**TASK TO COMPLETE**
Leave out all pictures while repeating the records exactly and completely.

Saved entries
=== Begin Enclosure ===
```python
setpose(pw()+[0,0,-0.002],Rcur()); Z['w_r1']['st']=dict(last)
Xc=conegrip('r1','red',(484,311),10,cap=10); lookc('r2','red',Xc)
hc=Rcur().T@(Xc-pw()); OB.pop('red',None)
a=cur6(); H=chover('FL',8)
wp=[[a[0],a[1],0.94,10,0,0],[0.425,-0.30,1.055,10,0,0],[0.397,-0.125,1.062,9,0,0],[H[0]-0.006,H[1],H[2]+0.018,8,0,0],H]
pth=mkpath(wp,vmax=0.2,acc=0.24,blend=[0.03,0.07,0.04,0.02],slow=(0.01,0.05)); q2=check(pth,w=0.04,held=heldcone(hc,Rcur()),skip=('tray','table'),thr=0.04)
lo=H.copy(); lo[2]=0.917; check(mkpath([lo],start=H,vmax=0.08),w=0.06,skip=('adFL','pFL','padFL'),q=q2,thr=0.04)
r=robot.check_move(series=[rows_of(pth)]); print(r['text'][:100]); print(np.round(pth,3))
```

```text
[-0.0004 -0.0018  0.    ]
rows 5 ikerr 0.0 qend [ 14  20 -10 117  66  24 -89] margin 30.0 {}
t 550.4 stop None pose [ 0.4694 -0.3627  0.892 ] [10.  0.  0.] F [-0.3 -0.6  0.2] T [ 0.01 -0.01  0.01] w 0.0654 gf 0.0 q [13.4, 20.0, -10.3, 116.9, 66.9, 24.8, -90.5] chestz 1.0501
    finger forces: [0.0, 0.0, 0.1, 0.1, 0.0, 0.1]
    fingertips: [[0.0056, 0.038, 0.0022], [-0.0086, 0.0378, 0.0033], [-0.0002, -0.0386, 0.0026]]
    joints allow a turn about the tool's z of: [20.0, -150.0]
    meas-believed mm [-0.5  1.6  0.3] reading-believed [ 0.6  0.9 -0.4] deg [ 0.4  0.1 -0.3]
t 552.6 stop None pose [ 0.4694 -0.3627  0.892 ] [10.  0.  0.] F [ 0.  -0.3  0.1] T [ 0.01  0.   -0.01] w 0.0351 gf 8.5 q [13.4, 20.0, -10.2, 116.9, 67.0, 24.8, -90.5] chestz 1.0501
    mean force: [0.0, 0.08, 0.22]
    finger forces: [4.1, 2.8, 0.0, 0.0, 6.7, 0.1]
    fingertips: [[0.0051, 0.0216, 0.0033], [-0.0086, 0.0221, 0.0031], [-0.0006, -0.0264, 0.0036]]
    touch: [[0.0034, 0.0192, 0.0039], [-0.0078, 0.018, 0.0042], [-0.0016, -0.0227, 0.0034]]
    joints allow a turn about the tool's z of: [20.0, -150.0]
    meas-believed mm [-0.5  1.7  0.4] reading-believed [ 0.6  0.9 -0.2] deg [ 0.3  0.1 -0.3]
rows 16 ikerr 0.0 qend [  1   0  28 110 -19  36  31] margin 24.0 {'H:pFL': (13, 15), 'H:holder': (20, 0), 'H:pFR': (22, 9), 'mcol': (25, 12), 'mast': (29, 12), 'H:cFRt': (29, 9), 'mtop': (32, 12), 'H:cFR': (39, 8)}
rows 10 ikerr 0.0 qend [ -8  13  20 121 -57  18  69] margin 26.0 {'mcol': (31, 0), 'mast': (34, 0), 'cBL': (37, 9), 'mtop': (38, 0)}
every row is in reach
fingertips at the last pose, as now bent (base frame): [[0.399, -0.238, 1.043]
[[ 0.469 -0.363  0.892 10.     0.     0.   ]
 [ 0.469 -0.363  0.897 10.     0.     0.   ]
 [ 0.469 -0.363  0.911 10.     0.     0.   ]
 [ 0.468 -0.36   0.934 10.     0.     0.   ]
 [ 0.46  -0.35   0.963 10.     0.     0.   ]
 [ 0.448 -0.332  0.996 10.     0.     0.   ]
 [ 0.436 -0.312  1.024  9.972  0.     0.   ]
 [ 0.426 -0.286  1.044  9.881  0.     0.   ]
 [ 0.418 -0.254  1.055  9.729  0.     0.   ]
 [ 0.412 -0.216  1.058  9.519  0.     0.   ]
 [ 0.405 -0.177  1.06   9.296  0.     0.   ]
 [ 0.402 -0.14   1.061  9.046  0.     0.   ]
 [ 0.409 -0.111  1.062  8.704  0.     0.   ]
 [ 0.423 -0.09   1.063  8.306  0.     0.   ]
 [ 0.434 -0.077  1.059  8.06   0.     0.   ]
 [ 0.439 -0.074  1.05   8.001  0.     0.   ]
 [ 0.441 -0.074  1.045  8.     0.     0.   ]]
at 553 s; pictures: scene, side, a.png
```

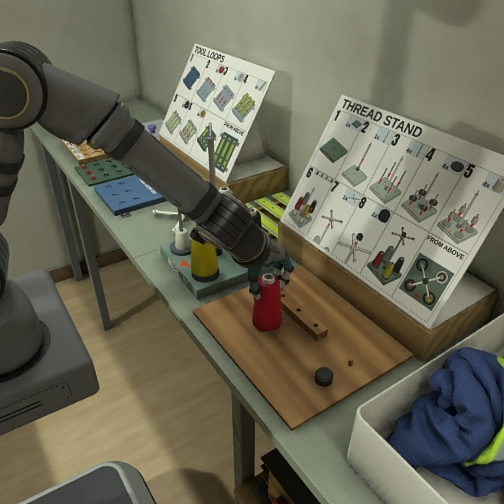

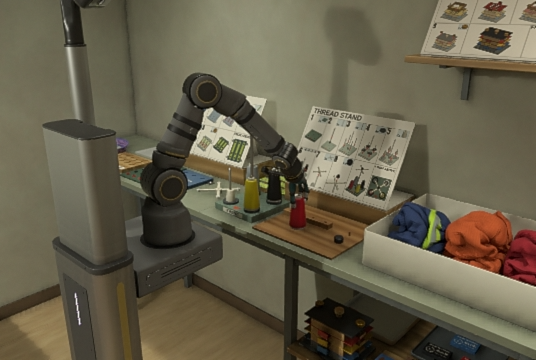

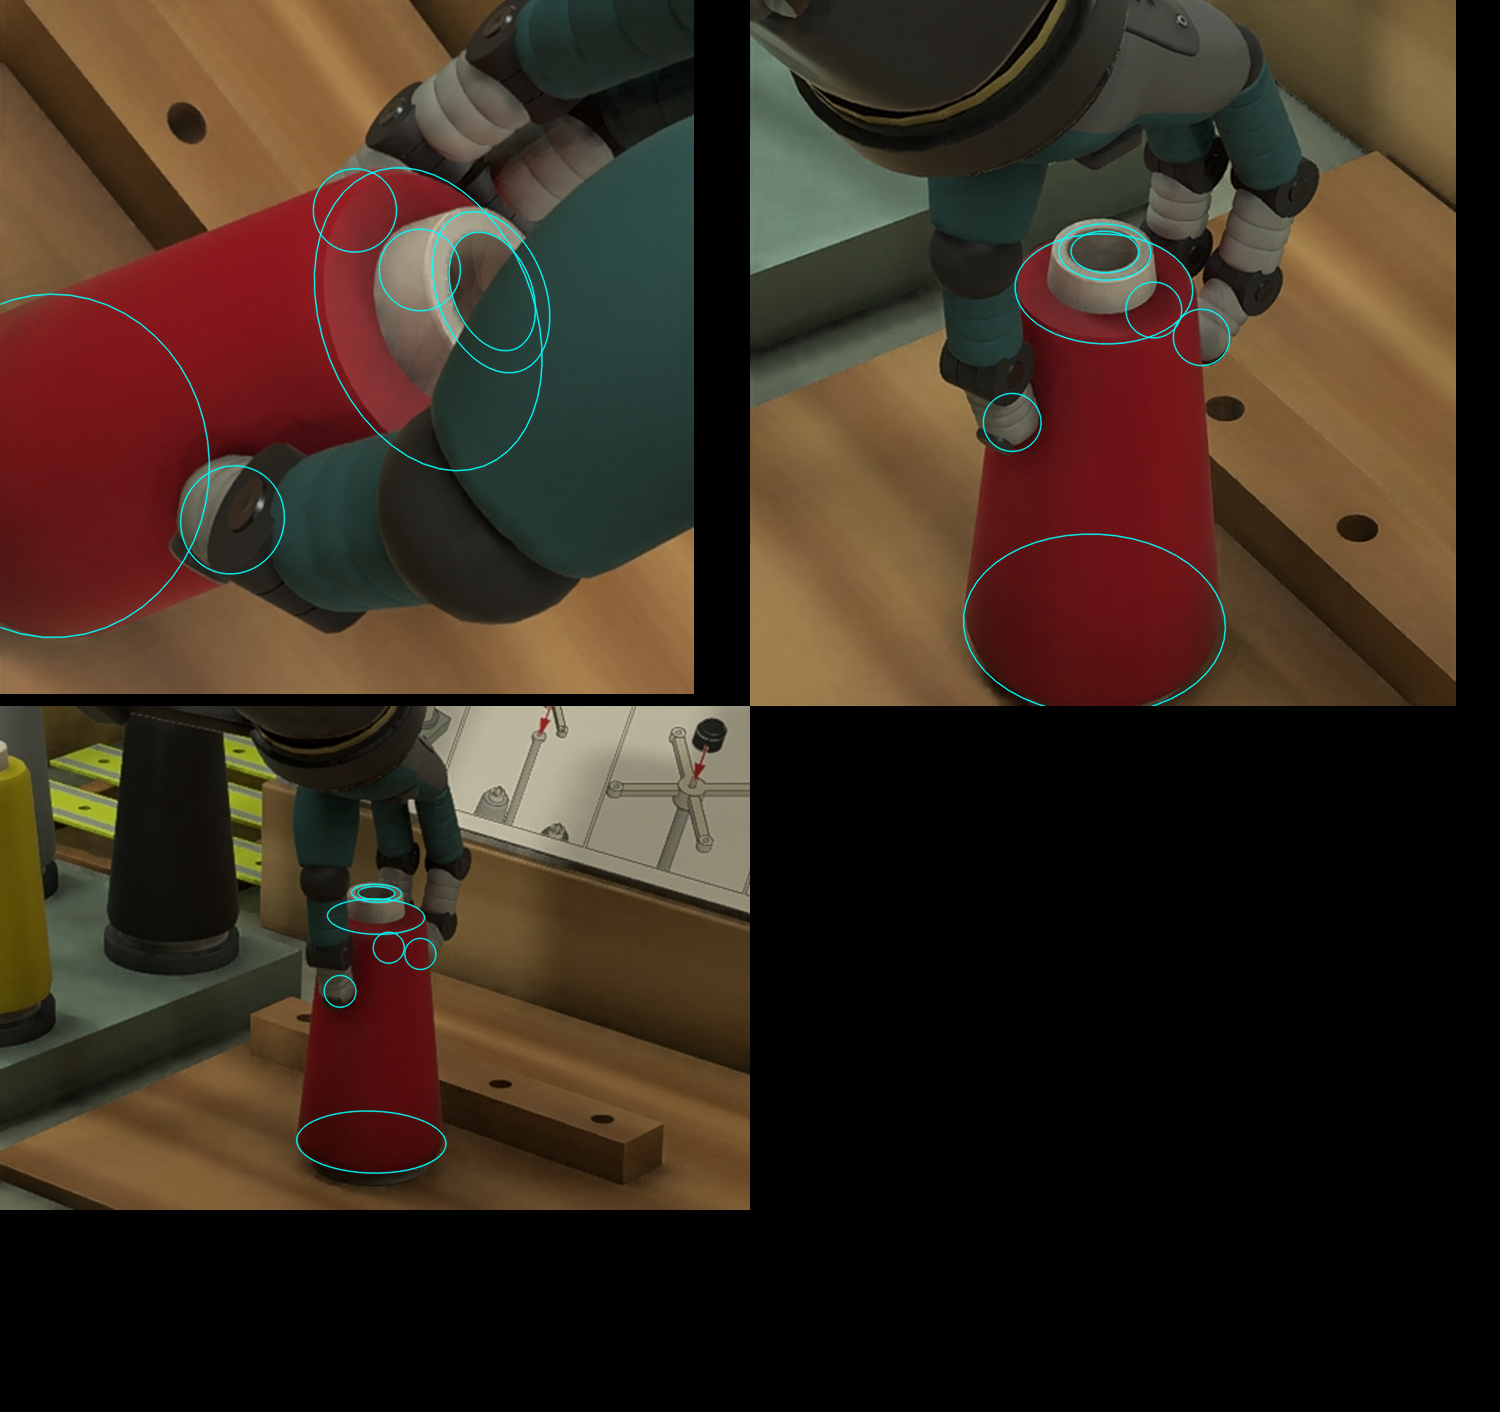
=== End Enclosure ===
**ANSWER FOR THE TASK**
```python
setpose(pw()+[0,0,-0.002],Rcur()); Z['w_r1']['st']=dict(last)
Xc=conegrip('r1','red',(484,311),10,cap=10); lookc('r2','red',Xc)
hc=Rcur().T@(Xc-pw()); OB.pop('red',None)
a=cur6(); H=chover('FL',8)
wp=[[a[0],a[1],0.94,10,0,0],[0.425,-0.30,1.055,10,0,0],[0.397,-0.125,1.062,9,0,0],[H[0]-0.006,H[1],H[2]+0.018,8,0,0],H]
pth=mkpath(wp,vmax=0.2,acc=0.24,blend=[0.03,0.07,0.04,0.02],slow=(0.01,0.05)); q2=check(pth,w=0.04,held=heldcone(hc,Rcur()),skip=('tray','table'),thr=0.04)
lo=H.copy(); lo[2]=0.917; check(mkpath([lo],start=H,vmax=0.08),w=0.06,skip=('adFL','pFL','padFL'),q=q2,thr=0.04)
r=robot.check_move(series=[rows_of(pth)]); print(r['text'][:100]); print(np.round(pth,3))
```

```text
[-0.0004 -0.0018  0.    ]
rows 5 ikerr 0.0 qend [ 14  20 -10 117  66  24 -89] margin 30.0 {}
t 550.4 stop None pose [ 0.4694 -0.3627  0.892 ] [10.  0.  0.] F [-0.3 -0.6  0.2] T [ 0.01 -0.01  0.01] w 0.0654 gf 0.0 q [13.4, 20.0, -10.3, 116.9, 66.9, 24.8, -90.5] chestz 1.0501
    finger forces: [0.0, 0.0, 0.1, 0.1, 0.0, 0.1]
    fingertips: [[0.0056, 0.038, 0.0022], [-0.0086, 0.0378, 0.0033], [-0.0002, -0.0386, 0.0026]]
    joints allow a turn about the tool's z of: [20.0, -150.0]
    meas-believed mm [-0.5  1.6  0.3] reading-believed [ 0.6  0.9 -0.4] deg [ 0.4  0.1 -0.3]
t 552.6 stop None pose [ 0.4694 -0.3627  0.892 ] [10.  0.  0.] F [ 0.  -0.3  0.1] T [ 0.01  0.   -0.01] w 0.0351 gf 8.5 q [13.4, 20.0, -10.2, 116.9, 67.0, 24.8, -90.5] chestz 1.0501
    mean force: [0.0, 0.08, 0.22]
    finger forces: [4.1, 2.8, 0.0, 0.0, 6.7, 0.1]
    fingertips: [[0.0051, 0.0216, 0.0033], [-0.0086, 0.0221, 0.0031], [-0.0006, -0.0264, 0.0036]]
    touch: [[0.0034, 0.0192, 0.0039], [-0.0078, 0.018, 0.0042], [-0.0016, -0.0227, 0.0034]]
    joints allow a turn about the tool's z of: [20.0, -150.0]
    meas-believed mm [-0.5  1.7  0.4] reading-believed [ 0.6  0.9 -0.2] deg [ 0.3  0.1 -0.3]
rows 16 ikerr 0.0 qend [  1   0  28 110 -19  36  31] margin 24.0 {'H:pFL': (13, 15), 'H:holder': (20, 0), 'H:pFR': (22, 9), 'mcol': (25, 12), 'mast': (29, 12), 'H:cFRt': (29, 9), 'mtop': (32, 12), 'H:cFR': (39, 8)}
rows 10 ikerr 0.0 qend [ -8  13  20 121 -57  18  69] margin 26.0 {'mcol': (31, 0), 'mast': (34, 0), 'cBL': (37, 9), 'mtop': (38, 0)}
every row is in reach
fingertips at the last pose, as now bent (base frame): [[0.399, -0.238, 1.043]
[[ 0.469 -0.363  0.892 10.     0.     0.   ]
 [ 0.469 -0.363  0.897 10.     0.     0.   ]
 [ 0.469 -0.363  0.911 10.     0.     0.   ]
 [ 0.468 -0.36   0.934 10.     0.     0.   ]
 [ 0.46  -0.35   0.963 10.     0.     0.   ]
 [ 0.448 -0.332  0.996 10.     0.     0.   ]
 [ 0.436 -0.312  1.024  9.972  0.     0.   ]
 [ 0.426 -0.286  1.044  9.881  0.     0.   ]
 [ 0.418 -0.254  1.055  9.729  0.     0.   ]
 [ 0.412 -0.216  1.058  9.519  0.     0.   ]
 [ 0.405 -0.177  1.06   9.296  0.     0.   ]
 [ 0.402 -0.14   1.061  9.046  0.     0.   ]
 [ 0.409 -0.111  1.062  8.704  0.     0.   ]
 [ 0.423 -0.09   1.063  8.306  0.     0.   ]
 [ 0.434 -0.077  1.059  8.06   0.     0.   ]
 [ 0.439 -0.074  1.05   8.001  0.     0.   ]
 [ 0.441 -0.074  1.045  8.     0.     0.   ]]
at 553 s; pictures: scene, side, a.png
```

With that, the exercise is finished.